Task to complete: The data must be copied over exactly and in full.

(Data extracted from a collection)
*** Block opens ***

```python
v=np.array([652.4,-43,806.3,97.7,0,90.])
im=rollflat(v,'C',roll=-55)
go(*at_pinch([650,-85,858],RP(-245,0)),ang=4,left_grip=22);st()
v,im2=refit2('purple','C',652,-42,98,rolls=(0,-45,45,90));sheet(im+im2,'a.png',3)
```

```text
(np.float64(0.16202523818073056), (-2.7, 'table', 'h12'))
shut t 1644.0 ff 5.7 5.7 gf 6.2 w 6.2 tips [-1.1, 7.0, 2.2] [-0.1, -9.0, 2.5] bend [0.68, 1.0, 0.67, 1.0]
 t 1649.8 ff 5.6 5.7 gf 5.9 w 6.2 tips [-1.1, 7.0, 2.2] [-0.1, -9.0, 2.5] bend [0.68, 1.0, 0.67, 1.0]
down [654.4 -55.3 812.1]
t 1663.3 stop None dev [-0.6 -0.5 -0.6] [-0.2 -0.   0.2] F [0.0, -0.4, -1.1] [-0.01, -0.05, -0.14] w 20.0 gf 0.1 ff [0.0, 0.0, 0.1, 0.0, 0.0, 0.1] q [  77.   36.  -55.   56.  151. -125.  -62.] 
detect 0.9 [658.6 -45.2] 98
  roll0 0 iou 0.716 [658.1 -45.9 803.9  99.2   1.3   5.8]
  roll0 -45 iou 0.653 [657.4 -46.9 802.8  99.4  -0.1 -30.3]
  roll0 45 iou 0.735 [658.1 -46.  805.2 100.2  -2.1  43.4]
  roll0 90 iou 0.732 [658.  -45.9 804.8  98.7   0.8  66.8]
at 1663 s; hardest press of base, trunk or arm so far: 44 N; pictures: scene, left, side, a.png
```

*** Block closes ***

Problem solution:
```python
v=np.array([652.4,-43,806.3,97.7,0,90.])
im=rollflat(v,'C',roll=-55)
go(*at_pinch([650,-85,858],RP(-245,0)),ang=4,left_grip=22);st()
v,im2=refit2('purple','C',652,-42,98,rolls=(0,-45,45,90));sheet(im+im2,'a.png',3)
```

```text
(np.float64(0.16202523818073056), (-2.7, 'table', 'h12'))
shut t 1644.0 ff 5.7 5.7 gf 6.2 w 6.2 tips [-1.1, 7.0, 2.2] [-0.1, -9.0, 2.5] bend [0.68, 1.0, 0.67, 1.0]
 t 1649.8 ff 5.6 5.7 gf 5.9 w 6.2 tips [-1.1, 7.0, 2.2] [-0.1, -9.0, 2.5] bend [0.68, 1.0, 0.67, 1.0]
down [654.4 -55.3 812.1]
t 1663.3 stop None dev [-0.6 -0.5 -0.6] [-0.2 -0.   0.2] F [0.0, -0.4, -1.1] [-0.01, -0.05, -0.14] w 20.0 gf 0.1 ff [0.0, 0.0, 0.1, 0.0, 0.0, 0.1] q [  77.   36.  -55.   56.  151. -125.  -62.] 
detect 0.9 [658.6 -45.2] 98
  roll0 0 iou 0.716 [658.1 -45.9 803.9  99.2   1.3   5.8]
  roll0 -45 iou 0.653 [657.4 -46.9 802.8  99.4  -0.1 -30.3]
  roll0 45 iou 0.735 [658.1 -46.  805.2 100.2  -2.1  43.4]
  roll0 90 iou 0.732 [658.  -45.9 804.8  98.7   0.8  66.8]
at 1663 s; hardest press of base, trunk or arm so far: 44 N; pictures: scene, left, side, a.png
```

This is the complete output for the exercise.